Да и другим было не до разговоров: намотались, а скоро наступит новый день.
После ужина стали укладываться спать. Настелили на полу соломы, кинули в головы пальто, фуфайки — и постель готова. Улеглись в ряд кому где нравится. Борька еще рассказал, как он добывал молоко и картошку на ужин. Он умел рассказывать, мог присочинять, превращая любое пустяковое событие в забавнейшее приключение.
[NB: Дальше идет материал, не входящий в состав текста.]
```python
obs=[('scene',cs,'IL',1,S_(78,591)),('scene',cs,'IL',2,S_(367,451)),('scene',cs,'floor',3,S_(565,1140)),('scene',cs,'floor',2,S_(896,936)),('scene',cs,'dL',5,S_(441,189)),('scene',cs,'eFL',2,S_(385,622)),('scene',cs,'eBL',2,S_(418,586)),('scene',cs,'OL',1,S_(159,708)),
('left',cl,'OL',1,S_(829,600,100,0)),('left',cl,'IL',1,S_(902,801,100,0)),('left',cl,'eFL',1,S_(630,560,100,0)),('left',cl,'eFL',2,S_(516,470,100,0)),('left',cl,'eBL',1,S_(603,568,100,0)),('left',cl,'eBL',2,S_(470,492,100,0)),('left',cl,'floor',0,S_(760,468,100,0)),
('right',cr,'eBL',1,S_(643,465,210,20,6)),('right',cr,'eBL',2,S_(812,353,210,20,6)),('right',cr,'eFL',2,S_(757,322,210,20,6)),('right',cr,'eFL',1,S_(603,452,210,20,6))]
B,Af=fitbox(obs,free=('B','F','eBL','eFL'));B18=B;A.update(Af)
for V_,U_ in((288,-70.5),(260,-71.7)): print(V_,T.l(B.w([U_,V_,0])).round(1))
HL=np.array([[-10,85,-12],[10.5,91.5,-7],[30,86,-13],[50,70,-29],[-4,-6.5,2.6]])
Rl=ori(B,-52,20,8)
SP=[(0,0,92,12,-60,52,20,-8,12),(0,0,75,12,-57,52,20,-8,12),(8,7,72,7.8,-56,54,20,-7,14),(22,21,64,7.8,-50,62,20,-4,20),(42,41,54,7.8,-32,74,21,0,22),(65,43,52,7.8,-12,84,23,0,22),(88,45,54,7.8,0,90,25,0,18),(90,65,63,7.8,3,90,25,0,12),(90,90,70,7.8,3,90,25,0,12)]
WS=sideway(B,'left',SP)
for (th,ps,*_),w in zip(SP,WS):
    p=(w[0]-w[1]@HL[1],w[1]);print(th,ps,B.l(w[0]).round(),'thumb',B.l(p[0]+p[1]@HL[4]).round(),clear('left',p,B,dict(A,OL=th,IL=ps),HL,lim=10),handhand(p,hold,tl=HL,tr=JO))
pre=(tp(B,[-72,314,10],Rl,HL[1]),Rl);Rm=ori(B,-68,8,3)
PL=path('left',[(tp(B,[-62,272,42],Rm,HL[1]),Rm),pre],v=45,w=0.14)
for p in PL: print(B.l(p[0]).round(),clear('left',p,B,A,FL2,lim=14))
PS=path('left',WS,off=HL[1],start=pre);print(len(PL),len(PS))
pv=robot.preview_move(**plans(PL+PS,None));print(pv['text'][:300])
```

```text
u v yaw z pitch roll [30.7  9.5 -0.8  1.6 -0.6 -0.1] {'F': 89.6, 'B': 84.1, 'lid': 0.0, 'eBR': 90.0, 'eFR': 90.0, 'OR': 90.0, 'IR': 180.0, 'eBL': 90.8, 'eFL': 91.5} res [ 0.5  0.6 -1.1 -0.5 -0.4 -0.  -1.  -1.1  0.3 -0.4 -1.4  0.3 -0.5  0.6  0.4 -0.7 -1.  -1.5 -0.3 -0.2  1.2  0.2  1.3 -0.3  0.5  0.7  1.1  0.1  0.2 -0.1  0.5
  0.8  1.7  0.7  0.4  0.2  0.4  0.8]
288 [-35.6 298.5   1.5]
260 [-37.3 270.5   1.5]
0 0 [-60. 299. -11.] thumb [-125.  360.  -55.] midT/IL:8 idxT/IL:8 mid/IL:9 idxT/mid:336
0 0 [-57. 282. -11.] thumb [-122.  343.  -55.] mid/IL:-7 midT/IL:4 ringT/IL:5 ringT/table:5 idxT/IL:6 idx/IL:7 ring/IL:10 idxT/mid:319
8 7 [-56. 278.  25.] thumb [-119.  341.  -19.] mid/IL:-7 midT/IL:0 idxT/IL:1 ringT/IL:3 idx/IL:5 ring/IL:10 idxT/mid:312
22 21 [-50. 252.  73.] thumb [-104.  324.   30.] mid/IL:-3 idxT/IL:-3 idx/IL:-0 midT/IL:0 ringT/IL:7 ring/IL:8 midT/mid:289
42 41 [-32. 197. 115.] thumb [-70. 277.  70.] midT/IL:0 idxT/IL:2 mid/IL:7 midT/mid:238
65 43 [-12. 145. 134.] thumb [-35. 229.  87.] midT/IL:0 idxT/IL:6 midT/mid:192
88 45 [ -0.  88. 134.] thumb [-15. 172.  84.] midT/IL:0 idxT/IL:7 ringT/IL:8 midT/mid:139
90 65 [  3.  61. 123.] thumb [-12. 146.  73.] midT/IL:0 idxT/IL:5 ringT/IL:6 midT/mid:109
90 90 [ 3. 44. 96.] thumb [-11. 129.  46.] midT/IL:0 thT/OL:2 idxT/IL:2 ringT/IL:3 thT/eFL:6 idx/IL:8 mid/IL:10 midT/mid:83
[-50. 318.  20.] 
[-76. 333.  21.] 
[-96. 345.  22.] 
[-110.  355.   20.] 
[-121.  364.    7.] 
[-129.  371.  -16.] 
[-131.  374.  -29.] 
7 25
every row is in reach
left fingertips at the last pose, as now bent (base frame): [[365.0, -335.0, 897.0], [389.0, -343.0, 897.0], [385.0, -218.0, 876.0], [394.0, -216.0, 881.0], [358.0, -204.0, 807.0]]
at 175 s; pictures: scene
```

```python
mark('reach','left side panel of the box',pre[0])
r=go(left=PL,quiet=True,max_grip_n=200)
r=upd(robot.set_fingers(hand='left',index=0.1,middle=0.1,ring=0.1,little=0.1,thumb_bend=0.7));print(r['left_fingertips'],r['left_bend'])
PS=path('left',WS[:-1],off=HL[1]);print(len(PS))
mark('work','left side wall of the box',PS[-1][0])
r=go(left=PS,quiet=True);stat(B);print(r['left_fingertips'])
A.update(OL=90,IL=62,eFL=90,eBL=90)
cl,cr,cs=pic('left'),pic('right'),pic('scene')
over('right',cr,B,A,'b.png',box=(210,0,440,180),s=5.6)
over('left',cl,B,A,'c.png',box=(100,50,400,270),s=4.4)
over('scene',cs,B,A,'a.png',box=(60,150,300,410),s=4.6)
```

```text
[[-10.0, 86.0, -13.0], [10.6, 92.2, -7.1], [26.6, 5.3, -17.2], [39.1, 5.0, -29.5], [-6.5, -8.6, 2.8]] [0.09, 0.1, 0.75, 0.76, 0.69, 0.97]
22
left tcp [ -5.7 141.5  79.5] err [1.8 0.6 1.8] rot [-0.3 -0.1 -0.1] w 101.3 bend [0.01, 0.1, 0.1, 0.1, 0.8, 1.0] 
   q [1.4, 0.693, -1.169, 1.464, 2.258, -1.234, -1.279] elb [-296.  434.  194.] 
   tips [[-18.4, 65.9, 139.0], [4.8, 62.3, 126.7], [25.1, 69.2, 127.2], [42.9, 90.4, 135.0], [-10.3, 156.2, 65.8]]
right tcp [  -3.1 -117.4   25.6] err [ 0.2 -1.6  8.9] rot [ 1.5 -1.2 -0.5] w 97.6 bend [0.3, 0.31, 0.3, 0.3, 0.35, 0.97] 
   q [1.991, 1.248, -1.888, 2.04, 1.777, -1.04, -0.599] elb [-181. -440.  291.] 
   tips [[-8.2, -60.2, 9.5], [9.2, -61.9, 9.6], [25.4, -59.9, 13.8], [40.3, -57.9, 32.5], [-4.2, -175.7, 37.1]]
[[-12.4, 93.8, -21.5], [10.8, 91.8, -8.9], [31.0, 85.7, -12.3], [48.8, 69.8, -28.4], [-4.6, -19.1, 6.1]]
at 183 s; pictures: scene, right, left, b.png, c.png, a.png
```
— Я говорю этому носатому махновцу (так он окрестил колхозного счетовода): «Выписывай картошку, огурцы, молоко, и мы разойдемся, как в море корабли». А он свое долдонит: «Только за наличный расчет». — «Откуда, говорю, у нас эта наличность, если мы концерт бесплатно ставим». — «Не мое дело. Не толкай меня в омут». — «А если я толкну тебя в шею. Да не толкну, а двину». — «Как так?» — растерялся он. «А очень просто, говорю, ты видел когда-нибудь психов?» А сам глаза выкатил, раздул ноздри и начинаю дышать, как загнанная лошадь. Махновец побледнел и озирается, в какую бы щель нырнуть. Я еще добавил оборотов. Голову вниз и прямиком на заданную цель. Понял он, что я его сейчас торпедирую, и юрк под стол. Тут председатель входит. «Ты что здесь?» — спрашивает. Я доложил. Председатель дает «добро». «Вот только счетовод придет и все выпишет». — «А он, говорю, уже здесь, на своем рабочем месте». — «У тебя, что, парень, миражи в глазах?» — «Зачем, отвечаю, миражи, все в натуре. Ваш старпом сменил рабочее место, в низы спустился», — и на стол ему показываю. Заглянул под него председатель: «Ты что туда забрался?» — «П-пе-р-рышко обронил. Последнее. И куда оно закатилось…»
Над Борькиным рассказом посмеялись вдоволь. А потом вдруг все стихли, и скоро комната наполнилась ровным дыханием спящих людей.
Степан ворочался, как на раскаленном поду. Надо было идти к Вере. Обещал, она ждет. Но какая-то сила сковывала, удерживала его. Он спорил, боролся с собой, но так ни на что и не решился. В конце концов Степан потихоньку поднялся, накинул на плечи стеганку и вышел. На крыльце, у самого порога, стоял толстенный, в два охвата чурбак. Степан присел на него, закурил.